Despite the seriousness of our present economic problems, I am full of optimism for our future. I believe that if we look again at those problems, we see that they are not only telling us what is going wrong, they are pointing towards what will go right.
In economic terms, our problems are telling us to “move up the value chain”:
- Land too expensive to grow our crops profitably? — Use the land for higher value purposes.
- Foreign workers cost less? — Train our workers for higher value work.
- Traditional industries declining? -- Create an environment that encourages new industries—and that encourages older ones to reinvent themselves.
- Losing the most productive young people? — Give them reasons to stay.
How to do these things? By realizing that the story of our future is The Salinas Valley Meets The Silicon Valley.

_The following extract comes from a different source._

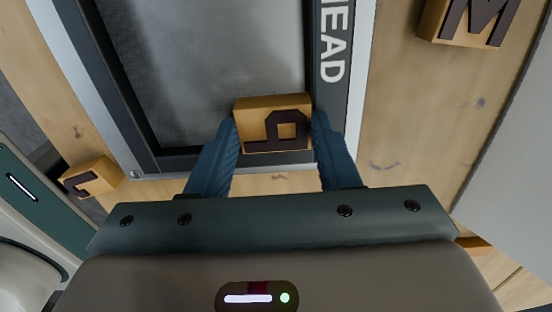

This does not mean that we pave over the Salinas Valley for chip and software companies. It means we can create the same environment for innovation and entrepreneurship found in Silicon Valley. And we use it to foster industries based not on silicon but on biology and agriculture. It happens that biology and agriculture are the areas of greatest future economic growth, and it happens that Salinas is ideally situated to benefit from that growth—if we recognize the opportunity.
What's been done so far:
The city took a big step forward in this arena with the hire of an Economic Development Director. The Council also set aside money for a series of Economic Action summits that will focus this year on central city revitalization, alternative energy, nanotechnology and the biomass substitutes for petroleum-based products; bio-fuels, bio-resins, bio-lubricants, bio-plastics, and bio-packaging. The City of Salinas needs to lead the effort to revitalize our local economy, and to promote ecological health for the benefit of the community.

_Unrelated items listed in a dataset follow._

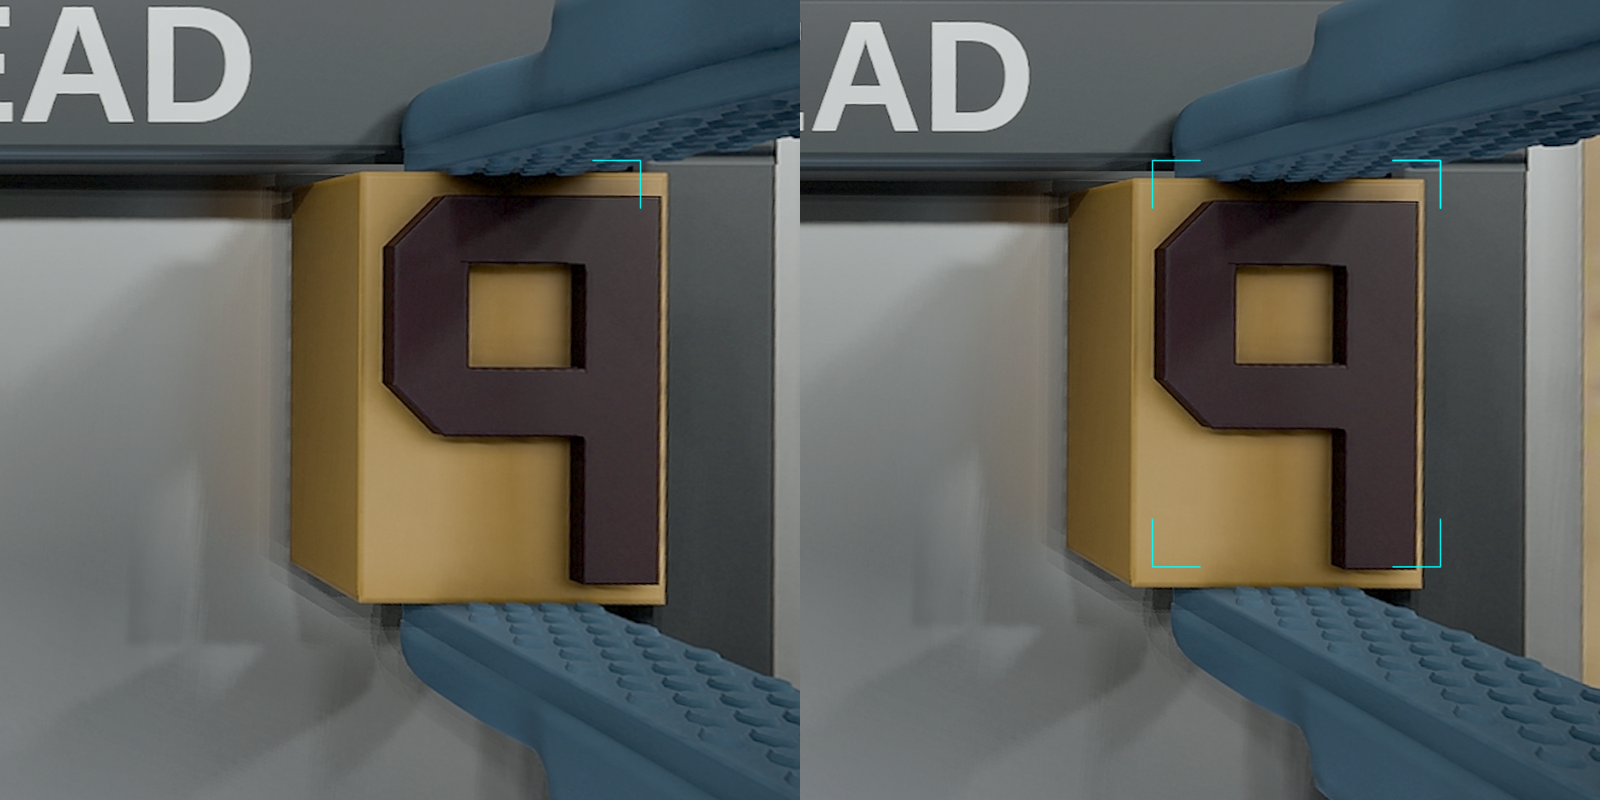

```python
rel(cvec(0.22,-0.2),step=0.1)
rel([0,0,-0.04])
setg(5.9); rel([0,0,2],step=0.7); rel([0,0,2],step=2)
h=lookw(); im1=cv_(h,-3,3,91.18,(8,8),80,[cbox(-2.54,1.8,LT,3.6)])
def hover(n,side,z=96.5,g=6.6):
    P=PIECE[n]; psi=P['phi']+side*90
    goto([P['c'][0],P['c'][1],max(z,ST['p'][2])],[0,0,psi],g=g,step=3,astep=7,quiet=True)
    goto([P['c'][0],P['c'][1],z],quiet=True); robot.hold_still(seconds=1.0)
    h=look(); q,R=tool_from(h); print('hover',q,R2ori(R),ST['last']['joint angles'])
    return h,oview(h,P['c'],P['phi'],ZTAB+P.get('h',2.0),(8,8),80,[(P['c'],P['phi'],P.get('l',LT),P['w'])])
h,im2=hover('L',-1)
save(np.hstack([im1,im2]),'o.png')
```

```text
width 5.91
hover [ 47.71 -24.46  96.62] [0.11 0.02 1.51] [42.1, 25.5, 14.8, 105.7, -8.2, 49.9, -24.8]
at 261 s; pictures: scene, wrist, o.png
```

Additionally, we have proposed the creation of a special Youth Enterprise Economic Zone. The goal will be to attract recreation, entertainment and retail businesses geared towards younger citizens. Economic activity centered on youth will help expand the tax base, provide job opportunities for young people and help address the concern that there are too few opportunities for youth entertainment. This is a young city, and it is essential that we continue to advocate for this constituency, promoting positive alternatives every step of the way.
Image
The Town Hall meeting on Image focused on the Arts, City Beautification and Code Enforcement. Not only do Beautification efforts help with the overall asthetic of community, they can help attract tourism and support economic revitalization. Current initiatives include a City Flower Contest. Community groups and major employers have committed to efforts to clean up medians and plant trees. Salinas' extensive creek system could become a nature pathways program for biking, walking and running. Salinas has untold opportunities to become a leader in the "green revolution". What City is more logical than the worlds's biggest garden, to become green?

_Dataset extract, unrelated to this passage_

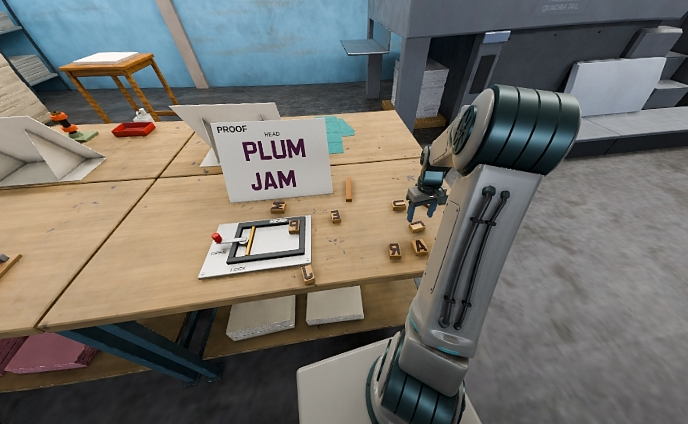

I also support the reinstatement of the Salinas Arts Council,and that effort is now underway. The range of arts interests in this community is deep and wide - whether it's promoting the arts, participating in the arts, arts as an agent of social change, public art, or arts for economic development. By nurturing the arts through our institutions we can transform this city, even at the level of community safety: Young people excited about their ability to dance, play an instrument, sing, design buildings, or develop software know there is a better avenue in life than joining a gang.